NS to Quark Star
Category | Progenitor | Type | Energy Mechanism | Emission Mechanism | Counterparts | References | Brief Comments | ||||||||
---|---|---|---|---|---|---|---|---|---|---|---|---|---|---|---|
LF Radio | HF Radio | Microwave | Terahertz | Optical/IR | X-rays | Gamma-rays | Gravitational Waves | Neutrinos | |||||||
Collapse | NS to Quark Star | Single | β-decay | Synch. | Yes | -- | -- | -- | -- | Yes | Yes | Yes | -- | https://arxiv.org/pdf/1505.08147.pdf | The burst is predicted to be several seconds, explainable if the de-dispersion process that stacks frequency channels to a common initial time is incorrect. |
Definitions: LF Radio (3 MHz to 3 GHz); HF Radio (3 GHz to 30 GHz); Microwave (30 to 300 GHz)
Model Description
As a NS spins down, the reduction in centrifugal forces cause the density in the core to increase to the point where neutrons may split in to their constituent parts--a process known as quark deconfinement.

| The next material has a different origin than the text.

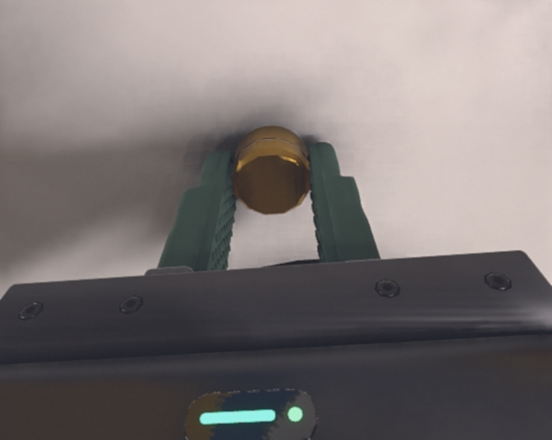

This phase transition from neutrons to a quark-gluon plasma triggers a massive explosion--a quark nova--in which the parent NS collapses into a quark star. The outer layers of the NS are ejected at relativistic speeds, generating highly unstable rapid neutron-capture (r-process) elements, which undergo a rapid series of β-decays. The electrons emitted from this decay stream into the magnetosphere to generate synchrotron emission akin to an FRB.
Observational Constraints
Gravitational waves are expected from the explosion and from the quark star oscillation modes.